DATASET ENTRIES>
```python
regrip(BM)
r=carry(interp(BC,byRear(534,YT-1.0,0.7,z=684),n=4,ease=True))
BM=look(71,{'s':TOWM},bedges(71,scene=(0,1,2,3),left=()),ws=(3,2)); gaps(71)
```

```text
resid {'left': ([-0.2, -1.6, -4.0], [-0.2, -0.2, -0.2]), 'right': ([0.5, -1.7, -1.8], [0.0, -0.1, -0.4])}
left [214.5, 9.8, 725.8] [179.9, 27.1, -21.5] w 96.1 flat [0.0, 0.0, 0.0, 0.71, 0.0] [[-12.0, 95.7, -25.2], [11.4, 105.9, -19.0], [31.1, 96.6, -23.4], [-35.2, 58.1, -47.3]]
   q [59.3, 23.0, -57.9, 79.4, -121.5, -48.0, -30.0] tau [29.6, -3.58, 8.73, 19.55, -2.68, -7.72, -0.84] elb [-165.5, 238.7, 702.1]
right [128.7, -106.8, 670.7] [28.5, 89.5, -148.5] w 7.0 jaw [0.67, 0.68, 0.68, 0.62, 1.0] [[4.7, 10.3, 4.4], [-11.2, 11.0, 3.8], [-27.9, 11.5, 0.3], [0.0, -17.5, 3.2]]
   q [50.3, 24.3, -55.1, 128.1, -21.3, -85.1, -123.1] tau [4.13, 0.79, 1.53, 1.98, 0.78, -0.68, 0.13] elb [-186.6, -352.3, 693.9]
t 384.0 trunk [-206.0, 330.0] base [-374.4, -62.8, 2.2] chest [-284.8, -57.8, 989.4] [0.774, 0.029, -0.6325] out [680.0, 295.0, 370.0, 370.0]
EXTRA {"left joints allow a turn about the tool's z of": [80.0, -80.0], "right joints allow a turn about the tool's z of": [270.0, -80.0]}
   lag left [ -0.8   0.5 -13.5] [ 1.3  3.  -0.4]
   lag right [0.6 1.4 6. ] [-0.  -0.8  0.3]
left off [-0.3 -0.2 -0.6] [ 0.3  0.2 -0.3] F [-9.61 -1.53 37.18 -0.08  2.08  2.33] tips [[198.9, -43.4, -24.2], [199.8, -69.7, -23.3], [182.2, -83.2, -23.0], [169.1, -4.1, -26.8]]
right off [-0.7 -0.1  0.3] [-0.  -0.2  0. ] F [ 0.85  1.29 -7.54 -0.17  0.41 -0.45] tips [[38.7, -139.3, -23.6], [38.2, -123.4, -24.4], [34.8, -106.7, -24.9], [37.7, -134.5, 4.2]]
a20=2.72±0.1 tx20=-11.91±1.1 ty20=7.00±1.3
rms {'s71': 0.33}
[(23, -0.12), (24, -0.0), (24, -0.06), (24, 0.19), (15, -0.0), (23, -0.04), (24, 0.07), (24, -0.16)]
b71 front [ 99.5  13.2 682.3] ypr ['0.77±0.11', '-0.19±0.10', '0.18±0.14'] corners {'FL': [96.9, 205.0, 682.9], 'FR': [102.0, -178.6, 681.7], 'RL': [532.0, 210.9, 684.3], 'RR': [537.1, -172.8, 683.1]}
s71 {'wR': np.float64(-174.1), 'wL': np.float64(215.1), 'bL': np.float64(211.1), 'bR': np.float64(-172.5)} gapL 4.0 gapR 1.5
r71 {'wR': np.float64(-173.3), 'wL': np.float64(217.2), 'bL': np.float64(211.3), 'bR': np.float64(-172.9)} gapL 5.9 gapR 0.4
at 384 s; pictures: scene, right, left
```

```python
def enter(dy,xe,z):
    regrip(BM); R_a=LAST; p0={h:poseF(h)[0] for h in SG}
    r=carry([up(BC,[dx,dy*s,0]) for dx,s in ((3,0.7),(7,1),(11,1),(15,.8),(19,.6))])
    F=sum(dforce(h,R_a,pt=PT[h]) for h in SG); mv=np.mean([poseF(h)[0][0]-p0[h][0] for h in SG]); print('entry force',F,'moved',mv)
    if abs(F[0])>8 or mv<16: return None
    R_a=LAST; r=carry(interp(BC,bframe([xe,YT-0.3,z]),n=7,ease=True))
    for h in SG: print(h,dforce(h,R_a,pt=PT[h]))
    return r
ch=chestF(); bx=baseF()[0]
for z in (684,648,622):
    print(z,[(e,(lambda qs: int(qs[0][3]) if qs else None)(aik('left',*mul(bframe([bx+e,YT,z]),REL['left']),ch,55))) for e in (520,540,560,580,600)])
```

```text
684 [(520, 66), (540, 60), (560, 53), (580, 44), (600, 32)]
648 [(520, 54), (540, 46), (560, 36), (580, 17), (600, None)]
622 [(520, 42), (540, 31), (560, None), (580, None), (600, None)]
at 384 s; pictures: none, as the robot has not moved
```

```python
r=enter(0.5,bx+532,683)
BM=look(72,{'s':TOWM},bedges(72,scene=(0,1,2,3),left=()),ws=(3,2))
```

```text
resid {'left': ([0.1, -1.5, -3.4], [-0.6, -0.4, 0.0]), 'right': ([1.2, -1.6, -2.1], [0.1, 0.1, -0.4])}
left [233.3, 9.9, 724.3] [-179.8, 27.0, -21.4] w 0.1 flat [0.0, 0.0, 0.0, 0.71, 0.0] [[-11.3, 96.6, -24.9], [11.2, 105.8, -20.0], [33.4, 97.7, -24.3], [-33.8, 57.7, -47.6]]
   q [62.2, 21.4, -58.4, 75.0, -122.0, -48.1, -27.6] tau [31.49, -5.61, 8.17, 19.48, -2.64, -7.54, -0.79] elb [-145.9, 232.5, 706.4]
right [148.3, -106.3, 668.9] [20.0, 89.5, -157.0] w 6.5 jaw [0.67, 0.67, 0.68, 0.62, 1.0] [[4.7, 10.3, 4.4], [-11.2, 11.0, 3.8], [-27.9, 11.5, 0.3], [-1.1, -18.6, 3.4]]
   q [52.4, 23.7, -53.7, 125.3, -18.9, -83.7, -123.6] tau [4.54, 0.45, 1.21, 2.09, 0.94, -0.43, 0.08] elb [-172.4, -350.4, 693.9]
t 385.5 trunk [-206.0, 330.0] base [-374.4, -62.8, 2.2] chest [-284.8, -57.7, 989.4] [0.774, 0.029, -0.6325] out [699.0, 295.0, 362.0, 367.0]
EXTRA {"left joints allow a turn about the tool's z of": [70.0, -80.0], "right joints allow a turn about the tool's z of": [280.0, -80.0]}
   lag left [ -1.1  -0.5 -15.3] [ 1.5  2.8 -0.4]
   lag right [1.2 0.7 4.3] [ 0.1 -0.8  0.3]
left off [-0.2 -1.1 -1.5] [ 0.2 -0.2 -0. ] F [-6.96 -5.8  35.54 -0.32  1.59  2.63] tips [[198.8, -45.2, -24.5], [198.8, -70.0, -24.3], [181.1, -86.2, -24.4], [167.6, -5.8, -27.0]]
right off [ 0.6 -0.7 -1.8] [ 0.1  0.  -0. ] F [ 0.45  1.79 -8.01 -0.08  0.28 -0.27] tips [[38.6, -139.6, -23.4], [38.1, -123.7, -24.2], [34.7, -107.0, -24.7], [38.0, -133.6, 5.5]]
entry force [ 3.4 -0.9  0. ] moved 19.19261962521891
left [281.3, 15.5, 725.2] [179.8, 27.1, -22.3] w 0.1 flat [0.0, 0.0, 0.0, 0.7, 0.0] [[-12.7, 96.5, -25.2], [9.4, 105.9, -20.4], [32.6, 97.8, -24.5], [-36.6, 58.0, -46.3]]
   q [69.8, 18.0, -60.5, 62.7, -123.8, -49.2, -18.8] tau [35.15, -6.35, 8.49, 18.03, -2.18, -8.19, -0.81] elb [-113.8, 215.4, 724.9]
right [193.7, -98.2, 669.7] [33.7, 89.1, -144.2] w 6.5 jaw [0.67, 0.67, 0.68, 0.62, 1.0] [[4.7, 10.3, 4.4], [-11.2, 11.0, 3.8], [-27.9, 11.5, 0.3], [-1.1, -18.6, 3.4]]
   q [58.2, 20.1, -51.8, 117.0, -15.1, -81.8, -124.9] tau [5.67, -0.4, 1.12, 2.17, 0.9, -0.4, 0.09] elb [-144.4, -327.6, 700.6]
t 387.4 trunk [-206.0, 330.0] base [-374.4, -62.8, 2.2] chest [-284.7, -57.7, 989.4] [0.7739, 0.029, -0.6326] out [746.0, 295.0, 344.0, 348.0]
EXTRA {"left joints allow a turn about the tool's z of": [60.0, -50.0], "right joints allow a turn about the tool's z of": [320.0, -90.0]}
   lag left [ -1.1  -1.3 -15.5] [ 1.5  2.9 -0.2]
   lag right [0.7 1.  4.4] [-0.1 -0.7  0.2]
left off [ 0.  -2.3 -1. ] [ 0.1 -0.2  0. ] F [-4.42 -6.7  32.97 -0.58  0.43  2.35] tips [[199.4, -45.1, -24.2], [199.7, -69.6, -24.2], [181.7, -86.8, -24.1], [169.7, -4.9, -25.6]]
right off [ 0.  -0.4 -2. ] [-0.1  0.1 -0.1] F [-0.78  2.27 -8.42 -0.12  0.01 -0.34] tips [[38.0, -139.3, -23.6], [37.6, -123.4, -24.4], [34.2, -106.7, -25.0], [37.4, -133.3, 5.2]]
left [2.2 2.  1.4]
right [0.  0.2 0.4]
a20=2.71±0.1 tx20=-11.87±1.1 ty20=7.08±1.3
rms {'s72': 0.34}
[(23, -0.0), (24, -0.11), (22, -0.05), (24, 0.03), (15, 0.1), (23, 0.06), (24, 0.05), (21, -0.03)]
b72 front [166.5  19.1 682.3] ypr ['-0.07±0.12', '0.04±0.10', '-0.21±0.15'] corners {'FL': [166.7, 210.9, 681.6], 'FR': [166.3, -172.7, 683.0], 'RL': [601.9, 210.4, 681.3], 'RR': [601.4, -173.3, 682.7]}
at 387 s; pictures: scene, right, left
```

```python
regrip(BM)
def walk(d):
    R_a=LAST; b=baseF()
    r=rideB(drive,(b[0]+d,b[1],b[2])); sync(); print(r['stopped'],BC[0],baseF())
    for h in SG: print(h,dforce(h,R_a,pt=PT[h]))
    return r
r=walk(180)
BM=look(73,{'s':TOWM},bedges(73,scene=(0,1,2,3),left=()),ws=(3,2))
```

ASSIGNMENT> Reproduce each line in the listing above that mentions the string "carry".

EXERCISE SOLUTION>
r=carry(interp(BC,byRear(534,YT-1.0,0.7,z=684),n=4,ease=True))
    r=carry([up(BC,[dx,dy*s,0]) for dx,s in ((3,0.7),(7,1),(11,1),(15,.8),(19,.6))])
    R_a=LAST; r=carry(interp(BC,bframe([xe,YT-0.3,z]),n=7,ease=True))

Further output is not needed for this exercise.